Furthermore, God is also not like a genie in a bottle.  He did not merely give them what they asked for, He gave them something better!  In the words of Ephesians 3:20, God granted them “immeasurably more than all we ask or imagine.”  He did not comfort Peter, he freed him.  God was not contained by the limited knowledge of the Jerusalem believers.  He did not do what was good, He did what was best!  That gives me great confidence as I approach God in prayer.  I do not have to be paralyzed in prayer, fearing that I will pray for the wrong thing before God and be stuck with the consequences of a prayer gone wrong.
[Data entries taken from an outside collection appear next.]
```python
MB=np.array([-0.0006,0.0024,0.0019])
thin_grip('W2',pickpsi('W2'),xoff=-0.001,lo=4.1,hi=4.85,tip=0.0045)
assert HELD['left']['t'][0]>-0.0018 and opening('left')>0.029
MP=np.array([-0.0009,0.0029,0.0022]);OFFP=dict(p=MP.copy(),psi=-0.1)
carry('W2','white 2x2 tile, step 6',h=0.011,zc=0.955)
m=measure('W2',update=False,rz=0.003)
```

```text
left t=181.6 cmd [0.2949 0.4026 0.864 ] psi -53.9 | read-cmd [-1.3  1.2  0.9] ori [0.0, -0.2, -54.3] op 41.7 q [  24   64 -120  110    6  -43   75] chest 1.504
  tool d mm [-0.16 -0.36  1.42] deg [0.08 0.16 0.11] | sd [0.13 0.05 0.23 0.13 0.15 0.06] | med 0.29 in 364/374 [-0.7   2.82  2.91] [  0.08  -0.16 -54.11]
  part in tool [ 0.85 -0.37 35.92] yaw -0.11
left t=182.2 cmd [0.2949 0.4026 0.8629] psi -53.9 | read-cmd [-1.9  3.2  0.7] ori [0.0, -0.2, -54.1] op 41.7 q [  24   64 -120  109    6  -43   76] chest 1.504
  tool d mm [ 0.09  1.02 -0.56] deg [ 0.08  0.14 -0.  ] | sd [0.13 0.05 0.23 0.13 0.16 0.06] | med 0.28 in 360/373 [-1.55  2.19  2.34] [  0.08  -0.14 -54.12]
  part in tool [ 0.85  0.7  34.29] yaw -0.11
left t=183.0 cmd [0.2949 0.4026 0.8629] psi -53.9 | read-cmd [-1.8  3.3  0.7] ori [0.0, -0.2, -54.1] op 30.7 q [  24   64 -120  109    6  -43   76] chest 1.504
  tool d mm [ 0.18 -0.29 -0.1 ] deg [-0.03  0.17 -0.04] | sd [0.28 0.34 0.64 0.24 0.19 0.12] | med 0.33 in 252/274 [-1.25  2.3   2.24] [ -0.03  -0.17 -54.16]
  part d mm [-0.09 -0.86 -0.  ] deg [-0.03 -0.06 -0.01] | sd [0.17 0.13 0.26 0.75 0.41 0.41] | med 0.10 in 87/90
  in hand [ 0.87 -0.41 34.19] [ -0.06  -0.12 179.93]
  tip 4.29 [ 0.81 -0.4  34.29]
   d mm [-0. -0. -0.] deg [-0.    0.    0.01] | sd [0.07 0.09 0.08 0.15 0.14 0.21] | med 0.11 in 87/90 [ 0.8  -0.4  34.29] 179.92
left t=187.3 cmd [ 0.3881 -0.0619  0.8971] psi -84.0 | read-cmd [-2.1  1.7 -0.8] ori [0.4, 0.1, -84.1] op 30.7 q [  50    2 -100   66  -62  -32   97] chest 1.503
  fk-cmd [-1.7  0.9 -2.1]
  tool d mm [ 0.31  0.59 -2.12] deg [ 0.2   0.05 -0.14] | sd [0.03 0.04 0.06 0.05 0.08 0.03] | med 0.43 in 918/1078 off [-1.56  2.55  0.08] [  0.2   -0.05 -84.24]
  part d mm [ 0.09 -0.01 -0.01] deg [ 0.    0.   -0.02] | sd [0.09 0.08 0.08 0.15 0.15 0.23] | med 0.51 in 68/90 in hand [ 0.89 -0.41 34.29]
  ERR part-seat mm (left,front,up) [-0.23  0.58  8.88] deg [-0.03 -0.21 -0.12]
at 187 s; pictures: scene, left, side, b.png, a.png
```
Whatever the specifics of my prayer, I can rejoice knowing that God will work the best in this situation, not simply taking orders from my limited perspective.  God was not limited by the specifics of their requests.  He is not limited by ours either.

So we have seen that God does answer prayers, and that He is fully able to do abundantly beyond all the believers could ask or imagine.  But why does God not answer all requests in this fashion?  In the book of Acts alone, Stephen is martyred in the streets and James was put to death by the sword.  Why does God spare the life of one and not the other?  Is He only answering some of the prayers?  The answer to this question goes back to the heart of the difference between Santa Claus, the genie, and the Living God.  In our fantasies, Santa and the genie exist to serve us as master.  The Living God exists to be our Master. . . and He knows what is best.  As a believer in Jesus Christ, we now have a new desire to be a part of God’s unfolding plan.  Prayer is something God has graciously created to help us to participate in that plan.